Французский император также жаждал генеральной баталии, а потому не без успеха провоцировал противника.

«Он сделал всё, чтобы возбудить смелость своих врагов.

Наполеон двинулся вперёд к Вишау, принуждая русских отступить к Ольмюцу. После небольшого сражения на аванпостах он, притворившись побеждённым, очистил эту позицию, чтобы тем вернее заманить неприятеля в невыгодную для него местность. Действительно, австрийско-русские войска заняли Праценское плоскогорье между Гольдбахом и Литтавой; их главная квартира была перенесена в деревню Аустерлиц»{58}.

Вот оно, то самое роковое слово, вскорости громом прогремевшее над Россией!

Военная хитрость Наполеона удалась — союзники ему поверили.

«Французская армия подавала все признаки скорого отступления. Поэтому у нас решено было наступать, чтобы воспользоваться положением врага. Хотя и не ожидали встретить сопротивления, всё же на всякий случай решили определить движение каждого корпуса. Это было поручено полковнику Вейротеру, так как он прекрасно знал местность, которую много раз объезжал»{59}.

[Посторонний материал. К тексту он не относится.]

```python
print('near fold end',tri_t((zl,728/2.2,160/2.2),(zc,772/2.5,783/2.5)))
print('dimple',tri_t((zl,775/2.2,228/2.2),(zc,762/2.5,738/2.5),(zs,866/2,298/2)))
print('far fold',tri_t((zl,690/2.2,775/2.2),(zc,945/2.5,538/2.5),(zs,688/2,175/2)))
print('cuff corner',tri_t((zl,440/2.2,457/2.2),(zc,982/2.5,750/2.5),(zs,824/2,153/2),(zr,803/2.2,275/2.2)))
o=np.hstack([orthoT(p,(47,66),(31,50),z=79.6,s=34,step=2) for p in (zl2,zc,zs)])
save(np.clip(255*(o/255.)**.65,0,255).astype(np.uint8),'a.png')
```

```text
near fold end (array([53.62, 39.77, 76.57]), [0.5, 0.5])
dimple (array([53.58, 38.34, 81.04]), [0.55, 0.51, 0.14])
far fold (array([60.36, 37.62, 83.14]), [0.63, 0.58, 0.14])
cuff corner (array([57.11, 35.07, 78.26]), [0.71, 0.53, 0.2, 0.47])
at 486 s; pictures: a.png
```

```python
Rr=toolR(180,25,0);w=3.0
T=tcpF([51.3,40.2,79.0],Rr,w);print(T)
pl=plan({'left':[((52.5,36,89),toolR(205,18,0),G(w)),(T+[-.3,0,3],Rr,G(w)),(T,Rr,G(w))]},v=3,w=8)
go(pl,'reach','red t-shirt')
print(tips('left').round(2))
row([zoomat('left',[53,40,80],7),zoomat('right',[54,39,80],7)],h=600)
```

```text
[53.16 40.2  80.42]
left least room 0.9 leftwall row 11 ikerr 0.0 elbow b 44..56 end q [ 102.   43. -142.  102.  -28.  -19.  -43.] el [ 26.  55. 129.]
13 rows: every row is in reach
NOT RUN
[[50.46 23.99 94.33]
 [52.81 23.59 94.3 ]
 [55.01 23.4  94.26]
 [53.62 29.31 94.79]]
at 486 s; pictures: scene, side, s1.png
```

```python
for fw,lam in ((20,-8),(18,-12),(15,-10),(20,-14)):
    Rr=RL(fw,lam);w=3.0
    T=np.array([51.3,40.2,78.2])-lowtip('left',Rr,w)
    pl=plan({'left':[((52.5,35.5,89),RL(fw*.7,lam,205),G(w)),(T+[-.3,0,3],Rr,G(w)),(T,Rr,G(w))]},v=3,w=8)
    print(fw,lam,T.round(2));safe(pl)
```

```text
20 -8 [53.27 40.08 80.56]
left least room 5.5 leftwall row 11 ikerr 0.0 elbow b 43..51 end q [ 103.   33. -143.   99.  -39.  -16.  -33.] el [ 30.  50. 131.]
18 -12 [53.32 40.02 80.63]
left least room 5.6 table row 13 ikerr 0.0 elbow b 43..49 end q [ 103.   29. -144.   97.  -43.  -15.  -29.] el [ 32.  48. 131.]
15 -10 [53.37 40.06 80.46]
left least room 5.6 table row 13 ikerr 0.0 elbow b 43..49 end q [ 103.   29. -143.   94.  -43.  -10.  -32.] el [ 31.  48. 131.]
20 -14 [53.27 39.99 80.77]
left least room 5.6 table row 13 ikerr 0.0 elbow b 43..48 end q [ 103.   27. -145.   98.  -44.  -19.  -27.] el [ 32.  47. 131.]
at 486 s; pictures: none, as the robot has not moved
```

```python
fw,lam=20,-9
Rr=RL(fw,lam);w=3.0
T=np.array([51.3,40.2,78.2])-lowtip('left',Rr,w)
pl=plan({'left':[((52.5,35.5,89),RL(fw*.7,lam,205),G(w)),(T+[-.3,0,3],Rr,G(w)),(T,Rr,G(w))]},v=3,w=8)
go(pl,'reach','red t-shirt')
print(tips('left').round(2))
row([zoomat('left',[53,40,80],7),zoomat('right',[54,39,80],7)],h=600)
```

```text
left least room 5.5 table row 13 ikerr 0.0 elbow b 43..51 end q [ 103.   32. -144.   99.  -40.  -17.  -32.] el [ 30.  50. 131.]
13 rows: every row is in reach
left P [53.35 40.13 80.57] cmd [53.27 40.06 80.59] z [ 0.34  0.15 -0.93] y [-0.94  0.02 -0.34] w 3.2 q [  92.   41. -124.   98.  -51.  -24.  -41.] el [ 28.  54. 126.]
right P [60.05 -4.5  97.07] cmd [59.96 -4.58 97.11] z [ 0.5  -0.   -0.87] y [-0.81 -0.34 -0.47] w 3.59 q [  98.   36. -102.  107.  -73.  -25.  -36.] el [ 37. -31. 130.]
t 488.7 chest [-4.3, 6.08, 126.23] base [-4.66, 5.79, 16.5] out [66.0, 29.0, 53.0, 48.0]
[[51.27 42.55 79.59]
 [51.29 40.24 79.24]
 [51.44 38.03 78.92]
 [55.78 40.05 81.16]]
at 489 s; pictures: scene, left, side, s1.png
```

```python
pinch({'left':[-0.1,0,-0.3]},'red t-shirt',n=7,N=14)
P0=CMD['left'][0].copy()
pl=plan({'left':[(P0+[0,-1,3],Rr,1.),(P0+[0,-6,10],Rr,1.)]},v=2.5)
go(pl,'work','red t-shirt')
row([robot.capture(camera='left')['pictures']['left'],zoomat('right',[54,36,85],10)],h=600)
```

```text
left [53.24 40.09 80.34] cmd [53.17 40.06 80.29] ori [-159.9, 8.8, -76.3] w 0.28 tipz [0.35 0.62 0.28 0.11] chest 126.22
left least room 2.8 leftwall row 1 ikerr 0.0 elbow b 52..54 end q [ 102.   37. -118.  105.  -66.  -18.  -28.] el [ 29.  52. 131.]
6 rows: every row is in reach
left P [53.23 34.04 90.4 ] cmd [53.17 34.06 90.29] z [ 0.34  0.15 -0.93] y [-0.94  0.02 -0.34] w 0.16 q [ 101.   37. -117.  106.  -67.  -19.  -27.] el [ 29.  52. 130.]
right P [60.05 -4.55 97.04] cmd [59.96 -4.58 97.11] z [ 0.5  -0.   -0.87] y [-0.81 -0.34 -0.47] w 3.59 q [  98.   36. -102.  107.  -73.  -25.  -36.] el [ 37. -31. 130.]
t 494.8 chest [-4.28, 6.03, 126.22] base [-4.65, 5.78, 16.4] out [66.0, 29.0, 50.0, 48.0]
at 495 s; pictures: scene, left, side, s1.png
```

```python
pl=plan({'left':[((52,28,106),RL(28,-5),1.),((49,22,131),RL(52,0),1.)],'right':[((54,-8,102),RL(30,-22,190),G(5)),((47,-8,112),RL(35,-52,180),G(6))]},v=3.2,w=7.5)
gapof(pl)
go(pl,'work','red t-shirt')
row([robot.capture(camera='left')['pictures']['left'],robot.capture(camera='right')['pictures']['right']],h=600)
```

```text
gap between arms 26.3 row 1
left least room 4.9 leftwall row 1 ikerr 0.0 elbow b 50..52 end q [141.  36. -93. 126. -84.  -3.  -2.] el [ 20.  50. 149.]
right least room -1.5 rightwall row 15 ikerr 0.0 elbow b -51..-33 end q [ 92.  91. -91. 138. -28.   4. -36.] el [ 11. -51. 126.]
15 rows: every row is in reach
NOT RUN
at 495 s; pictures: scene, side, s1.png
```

Во время памятного Альпийского похода полковник Франц Вейротер, известный доктринёр и формалист, немало попортил Суворову крови, прокладывая для великого русского полководца малоудачные маршруты. На его счету также были несчастливые для австрийской армии сражения под Риволи (1796) и при Гогенлиндене (1800); но так как 30 октября у Кремса был убит генерал-квартирмейстер Шмит, то Вейротер занял освободившееся место. Вскоре выяснилось, что хотя австрийцы не единожды проводили на этой местности свои военные учения, однако планов этого самого Аустерлицкого поля у них… не было.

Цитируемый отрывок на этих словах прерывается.